Imagine for a second that you had fallen asleep on Nov. 4th and just woke up today. You would have missed the Nov. 5th elections, the Republican Party's victories, the media blitz, the subsequent change of leadership in the Democratic Party and the windfall of predictions and speculations about what it all means. Basically, you would have woken up in the exact same country your lazy ass fell asleep in a week ago.

Because no matter how much the media hypes up the victories, no matter, what the GOP says it means and no matter how much finger pointing the Democrats do, this election, in the grand scheme of modern politics, means exceptionally little.
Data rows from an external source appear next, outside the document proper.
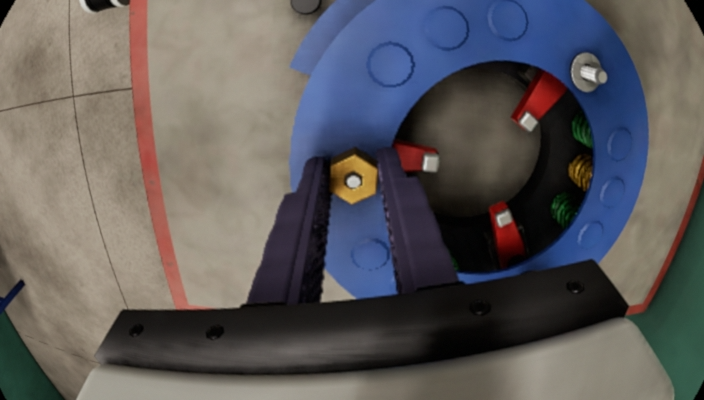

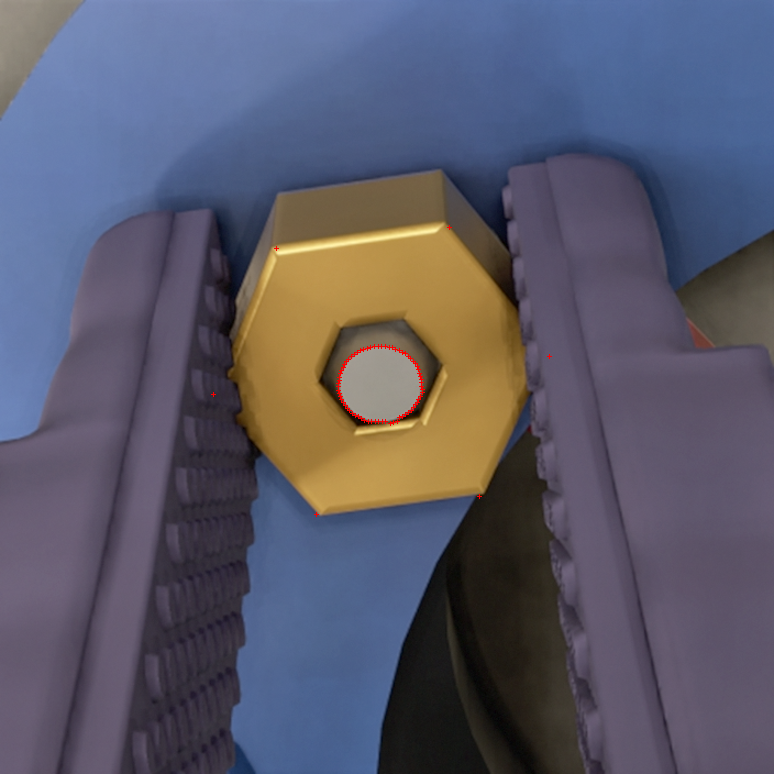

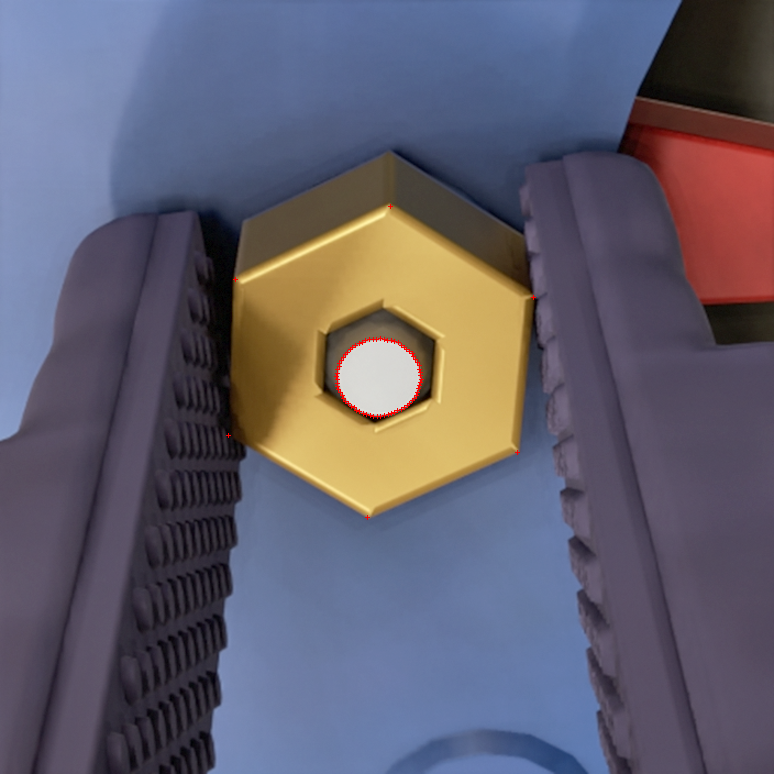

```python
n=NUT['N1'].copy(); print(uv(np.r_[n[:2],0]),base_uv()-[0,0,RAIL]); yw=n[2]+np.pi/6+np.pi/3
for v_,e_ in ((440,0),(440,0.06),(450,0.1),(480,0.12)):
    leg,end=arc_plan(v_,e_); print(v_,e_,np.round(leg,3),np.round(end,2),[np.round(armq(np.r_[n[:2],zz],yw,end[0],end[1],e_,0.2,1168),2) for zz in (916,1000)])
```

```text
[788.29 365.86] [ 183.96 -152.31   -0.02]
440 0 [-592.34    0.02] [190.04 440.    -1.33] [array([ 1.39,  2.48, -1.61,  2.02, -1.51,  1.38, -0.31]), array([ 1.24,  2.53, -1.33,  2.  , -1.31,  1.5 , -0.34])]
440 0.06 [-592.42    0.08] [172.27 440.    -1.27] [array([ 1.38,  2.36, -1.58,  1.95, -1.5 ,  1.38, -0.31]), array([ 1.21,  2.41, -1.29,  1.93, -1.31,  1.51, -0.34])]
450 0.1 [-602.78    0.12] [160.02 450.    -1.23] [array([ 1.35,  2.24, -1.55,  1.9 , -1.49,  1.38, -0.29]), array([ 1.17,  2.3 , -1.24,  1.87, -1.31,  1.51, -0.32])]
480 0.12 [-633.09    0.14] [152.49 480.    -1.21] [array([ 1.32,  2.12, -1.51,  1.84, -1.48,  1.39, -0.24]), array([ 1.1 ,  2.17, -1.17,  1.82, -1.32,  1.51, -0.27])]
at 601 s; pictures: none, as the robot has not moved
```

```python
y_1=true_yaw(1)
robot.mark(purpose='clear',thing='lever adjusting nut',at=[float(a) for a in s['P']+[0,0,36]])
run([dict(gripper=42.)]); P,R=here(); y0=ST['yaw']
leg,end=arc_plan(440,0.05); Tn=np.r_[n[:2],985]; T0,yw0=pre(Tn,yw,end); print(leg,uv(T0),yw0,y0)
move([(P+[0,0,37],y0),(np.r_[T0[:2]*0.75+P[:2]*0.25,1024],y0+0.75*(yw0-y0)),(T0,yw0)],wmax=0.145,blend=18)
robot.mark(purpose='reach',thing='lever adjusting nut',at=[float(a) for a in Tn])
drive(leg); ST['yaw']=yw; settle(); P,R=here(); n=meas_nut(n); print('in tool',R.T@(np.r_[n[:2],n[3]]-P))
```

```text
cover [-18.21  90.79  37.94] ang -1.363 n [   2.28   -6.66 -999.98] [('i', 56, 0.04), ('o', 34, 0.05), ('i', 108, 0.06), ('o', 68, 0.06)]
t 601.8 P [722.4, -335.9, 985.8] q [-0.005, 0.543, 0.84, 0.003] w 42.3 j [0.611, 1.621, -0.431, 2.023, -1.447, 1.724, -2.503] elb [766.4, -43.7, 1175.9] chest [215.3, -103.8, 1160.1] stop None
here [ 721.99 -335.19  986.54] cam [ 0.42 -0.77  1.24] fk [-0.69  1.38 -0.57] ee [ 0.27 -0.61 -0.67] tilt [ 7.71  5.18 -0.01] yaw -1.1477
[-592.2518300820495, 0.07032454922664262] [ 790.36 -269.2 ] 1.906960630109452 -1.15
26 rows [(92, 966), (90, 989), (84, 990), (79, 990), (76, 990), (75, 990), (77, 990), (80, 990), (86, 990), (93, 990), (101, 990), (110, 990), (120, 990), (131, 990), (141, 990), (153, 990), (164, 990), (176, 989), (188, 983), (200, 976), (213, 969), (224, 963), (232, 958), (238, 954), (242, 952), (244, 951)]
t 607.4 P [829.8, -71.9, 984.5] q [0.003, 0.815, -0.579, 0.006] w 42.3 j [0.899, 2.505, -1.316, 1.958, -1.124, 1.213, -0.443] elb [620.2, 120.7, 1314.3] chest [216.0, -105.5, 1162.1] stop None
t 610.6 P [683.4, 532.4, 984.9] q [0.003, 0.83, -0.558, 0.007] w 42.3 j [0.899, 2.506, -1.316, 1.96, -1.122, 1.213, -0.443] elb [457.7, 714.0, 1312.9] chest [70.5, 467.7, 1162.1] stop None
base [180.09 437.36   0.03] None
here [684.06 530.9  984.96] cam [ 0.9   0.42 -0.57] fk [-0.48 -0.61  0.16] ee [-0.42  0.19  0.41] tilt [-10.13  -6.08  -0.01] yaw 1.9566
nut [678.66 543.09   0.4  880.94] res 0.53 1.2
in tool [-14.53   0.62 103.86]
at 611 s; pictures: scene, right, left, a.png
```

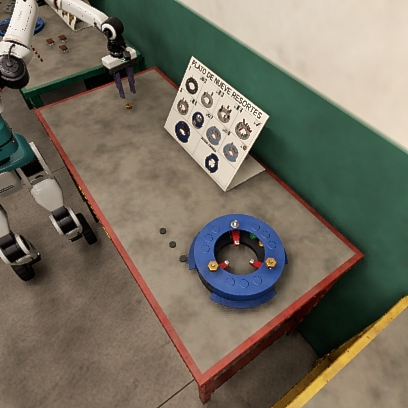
First of all, let's take a real hard look at what was actually gained and lost in this election. In the 100-member Senate, the Republicans managed to gain two seats, which in turn gave them a statistical majority with 51 seats. In the 435-member house of representatives, the Republicans gained very little and, depending on the outcomes of some elections that are too close to call, they could gain anywhere from six seats to nothing. Finally, in the various races for State governor, the Democrats were the ones to pull out ahead bringing in three seats while the Republicans actually lost control of one state house (Independents Governorships that changed hands made up the difference).

So as anyone with a calculator handy can see, this so-called Republican thrashing, sweep or trouncing, is really little more than a statistical blip on the radar. Simple math reveals that the Republicans did not gain more than 2% of anything and, in fact, it was the Democrats that took over 6% of the Governorships across the nation. Clearly, a more significant percentage.
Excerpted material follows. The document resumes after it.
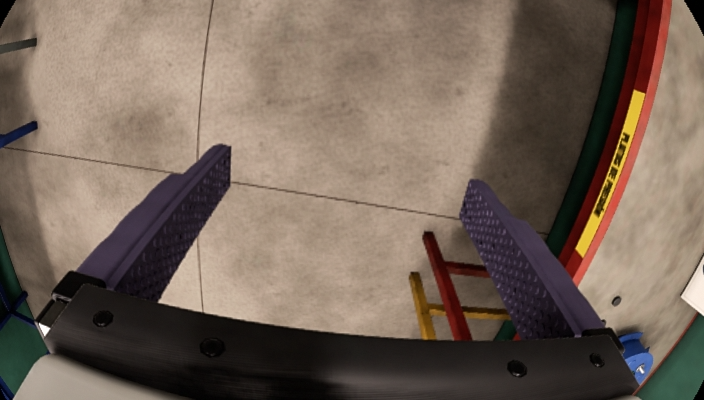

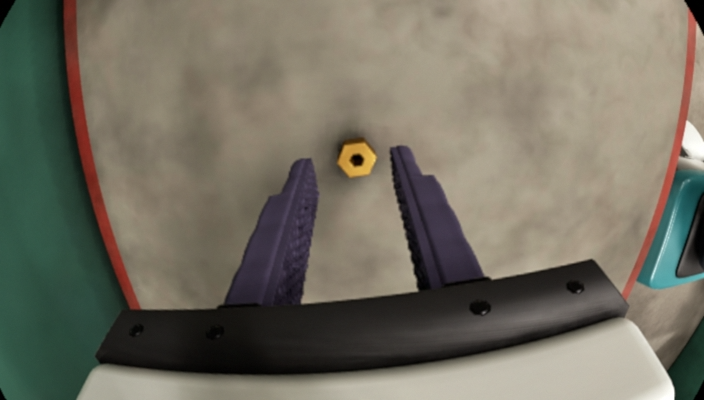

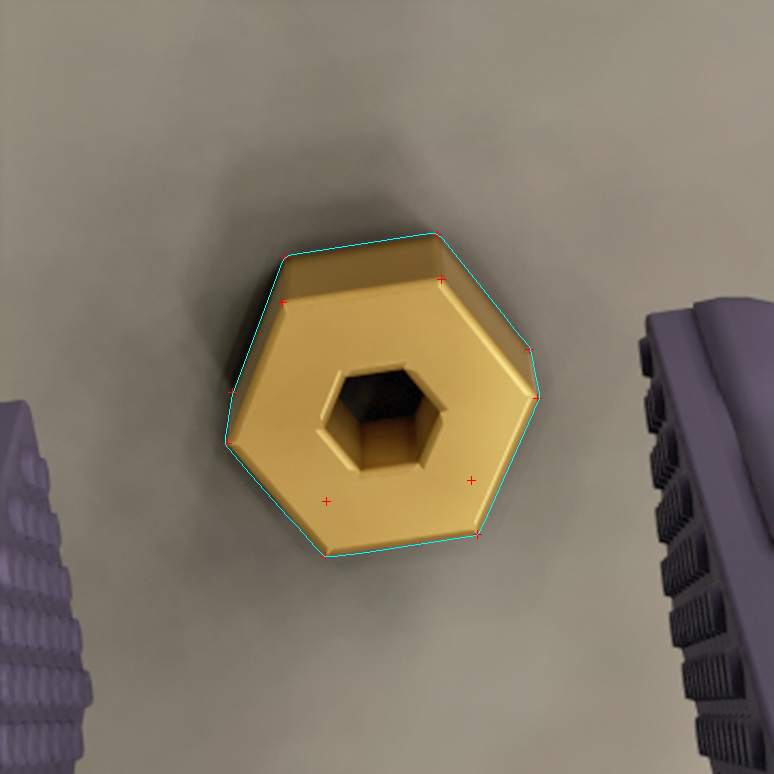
"But wait! What about the new Republican majority in the Senate?"

What about it? Sure, the GOP might have racked up a statistical majority in the Senate, but the closest vote in recent Senate legislation was passed with a margin of well over 20. In fact, most important legislation (including many of the anti-terrorism bills) requires a 3/5 margin to pass, not a simple majority. This means, to get anything done, the Republicans are still going to have to reach across the aisle and lure Democrats to their cause.

Also, while it's completely true that if the Republicans could stick together that they would hold a majority, the simple truth is that it isn't likely to happen. With the movement toward centrism, the line between Republican and Democrat has been hopelessly blurred and any realist understands that getting 51 Senators to agree on anything, even if they're all Republicans, is a very difficult job.

Basically, if you're worried or excited about the possibilities of a GOP Senate, you should probably calm down. This isn't the first time America has made a slight shift to the right (or to the left for that matter) and history has shown us that these shifts rarely produce any real results, good or bad. In fact, the very idea of American democracy is designed to prevent radical change from happening overnight (you want radical change, move to Israel) and to bring about any long-term benefits, or long-term damage, the trend would have to continue for several more elections.

And trust me, the next four to six years is plenty of time for the pendulum to swing back the other way…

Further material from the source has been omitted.